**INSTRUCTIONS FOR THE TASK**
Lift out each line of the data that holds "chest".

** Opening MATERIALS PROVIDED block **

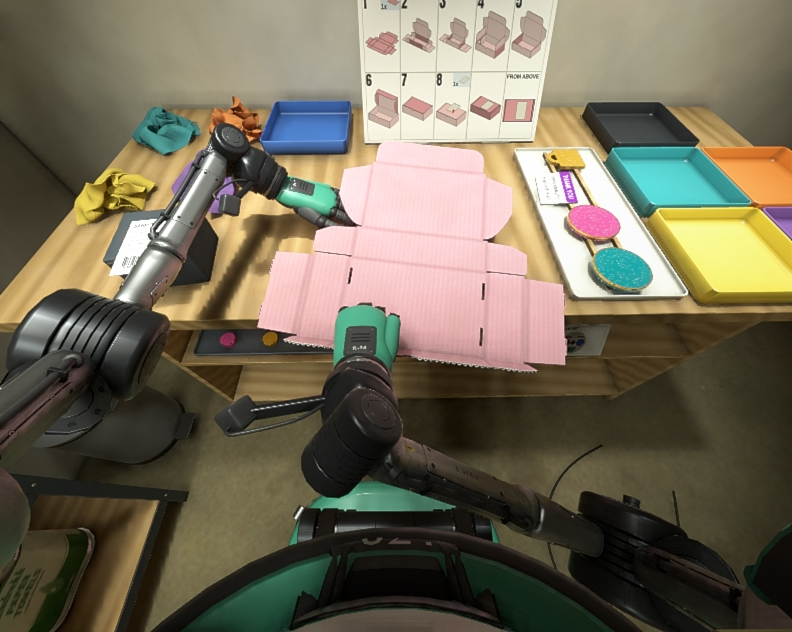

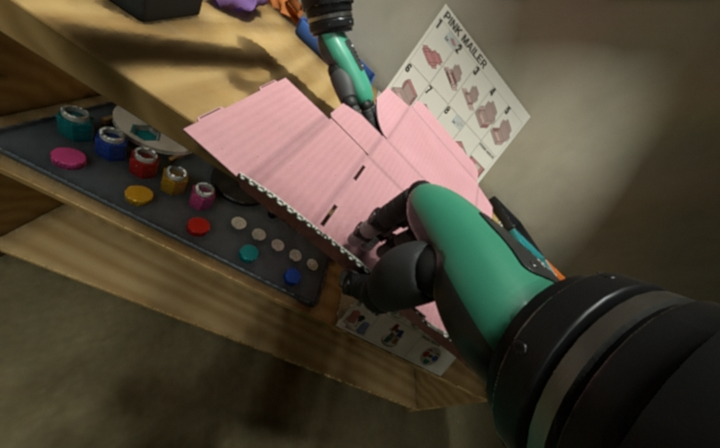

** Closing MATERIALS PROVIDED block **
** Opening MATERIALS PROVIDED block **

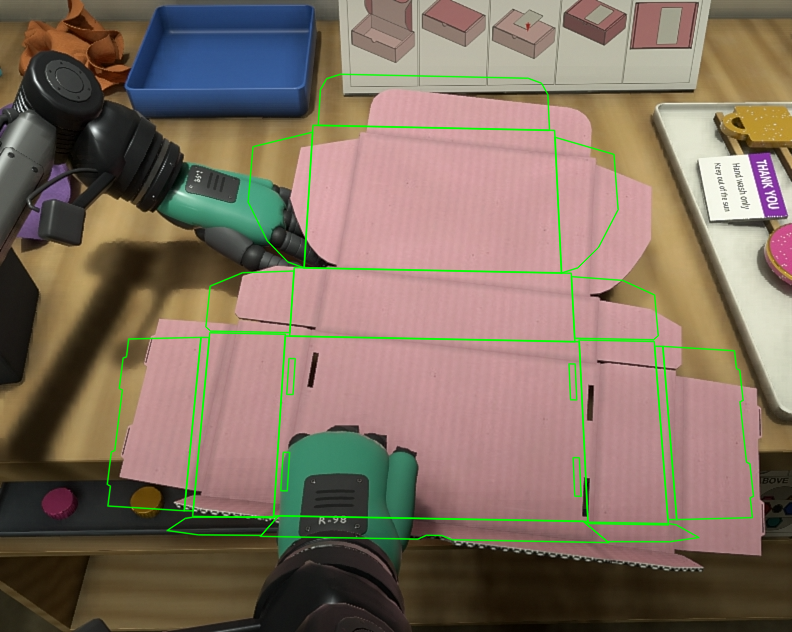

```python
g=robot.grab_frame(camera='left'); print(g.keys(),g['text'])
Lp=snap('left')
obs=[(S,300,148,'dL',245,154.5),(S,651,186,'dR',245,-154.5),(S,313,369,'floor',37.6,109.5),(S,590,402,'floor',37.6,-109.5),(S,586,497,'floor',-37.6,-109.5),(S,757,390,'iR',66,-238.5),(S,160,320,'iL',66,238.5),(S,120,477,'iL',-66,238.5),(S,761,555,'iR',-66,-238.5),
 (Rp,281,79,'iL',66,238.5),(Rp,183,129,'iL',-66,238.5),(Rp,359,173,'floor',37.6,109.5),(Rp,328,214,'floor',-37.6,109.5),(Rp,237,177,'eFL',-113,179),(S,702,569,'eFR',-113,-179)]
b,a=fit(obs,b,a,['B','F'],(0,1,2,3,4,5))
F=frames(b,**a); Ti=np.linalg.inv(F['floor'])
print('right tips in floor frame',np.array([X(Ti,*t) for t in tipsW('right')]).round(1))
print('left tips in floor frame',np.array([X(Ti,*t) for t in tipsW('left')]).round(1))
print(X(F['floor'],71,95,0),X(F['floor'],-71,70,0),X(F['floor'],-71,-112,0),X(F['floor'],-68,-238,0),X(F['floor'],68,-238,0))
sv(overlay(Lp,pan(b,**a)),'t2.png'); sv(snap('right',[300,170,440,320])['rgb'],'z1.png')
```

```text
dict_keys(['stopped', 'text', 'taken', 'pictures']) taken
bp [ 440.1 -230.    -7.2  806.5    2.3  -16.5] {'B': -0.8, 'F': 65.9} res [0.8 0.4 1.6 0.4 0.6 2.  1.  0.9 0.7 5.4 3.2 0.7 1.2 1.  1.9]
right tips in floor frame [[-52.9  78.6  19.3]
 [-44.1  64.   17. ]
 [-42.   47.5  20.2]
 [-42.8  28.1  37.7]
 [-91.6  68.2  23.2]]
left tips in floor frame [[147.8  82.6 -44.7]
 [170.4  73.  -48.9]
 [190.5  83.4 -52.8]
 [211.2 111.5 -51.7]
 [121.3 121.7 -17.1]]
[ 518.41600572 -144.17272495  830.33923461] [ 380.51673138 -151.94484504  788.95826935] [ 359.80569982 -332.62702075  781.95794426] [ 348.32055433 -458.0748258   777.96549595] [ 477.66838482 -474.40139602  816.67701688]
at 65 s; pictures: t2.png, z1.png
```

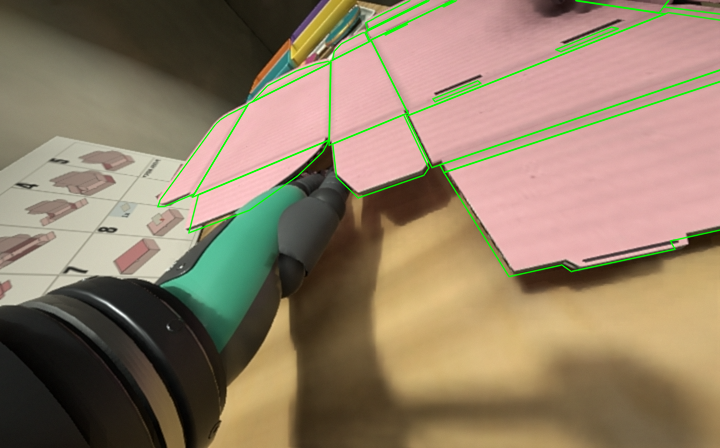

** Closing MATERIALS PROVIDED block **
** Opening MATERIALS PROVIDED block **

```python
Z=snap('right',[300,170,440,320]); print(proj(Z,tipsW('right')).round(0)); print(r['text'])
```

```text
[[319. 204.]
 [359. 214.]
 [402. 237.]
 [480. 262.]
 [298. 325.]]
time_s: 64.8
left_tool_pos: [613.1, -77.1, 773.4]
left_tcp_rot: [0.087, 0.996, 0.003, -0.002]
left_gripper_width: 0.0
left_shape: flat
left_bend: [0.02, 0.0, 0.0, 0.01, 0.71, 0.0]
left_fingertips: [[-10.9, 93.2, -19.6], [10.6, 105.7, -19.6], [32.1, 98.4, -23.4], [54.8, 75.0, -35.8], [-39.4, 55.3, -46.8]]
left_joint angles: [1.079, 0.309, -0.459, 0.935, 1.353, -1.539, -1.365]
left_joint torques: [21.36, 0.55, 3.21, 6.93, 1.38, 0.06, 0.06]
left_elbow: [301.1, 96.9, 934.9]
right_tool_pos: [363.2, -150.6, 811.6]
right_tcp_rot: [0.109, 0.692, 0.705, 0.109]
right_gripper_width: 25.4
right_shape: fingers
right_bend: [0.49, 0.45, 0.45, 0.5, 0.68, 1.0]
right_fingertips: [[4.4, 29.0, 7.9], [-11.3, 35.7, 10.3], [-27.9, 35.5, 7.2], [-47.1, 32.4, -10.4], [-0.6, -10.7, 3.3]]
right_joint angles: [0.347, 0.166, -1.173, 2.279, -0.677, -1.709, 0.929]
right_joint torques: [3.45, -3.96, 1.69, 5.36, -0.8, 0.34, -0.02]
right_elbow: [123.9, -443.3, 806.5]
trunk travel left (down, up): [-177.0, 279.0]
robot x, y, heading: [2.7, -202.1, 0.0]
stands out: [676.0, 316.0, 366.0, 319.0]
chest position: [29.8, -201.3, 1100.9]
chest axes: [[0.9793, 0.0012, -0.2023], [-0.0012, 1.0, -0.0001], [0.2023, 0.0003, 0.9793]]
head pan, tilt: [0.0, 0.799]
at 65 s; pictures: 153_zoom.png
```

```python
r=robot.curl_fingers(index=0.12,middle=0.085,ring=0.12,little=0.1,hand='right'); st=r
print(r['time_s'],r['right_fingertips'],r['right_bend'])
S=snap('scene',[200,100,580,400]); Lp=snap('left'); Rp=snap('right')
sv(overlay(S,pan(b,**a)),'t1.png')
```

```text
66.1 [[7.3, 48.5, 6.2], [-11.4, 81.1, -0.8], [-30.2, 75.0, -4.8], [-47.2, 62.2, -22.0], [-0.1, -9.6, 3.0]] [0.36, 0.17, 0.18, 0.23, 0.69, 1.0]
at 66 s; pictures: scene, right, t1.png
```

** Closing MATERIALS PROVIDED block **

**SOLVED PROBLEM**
chest position: [29.8, -201.3, 1100.9]
chest axes: [[0.9793, 0.0012, -0.2023], [-0.0012, 1.0, -0.0001], [0.2023, 0.0003, 0.9793]]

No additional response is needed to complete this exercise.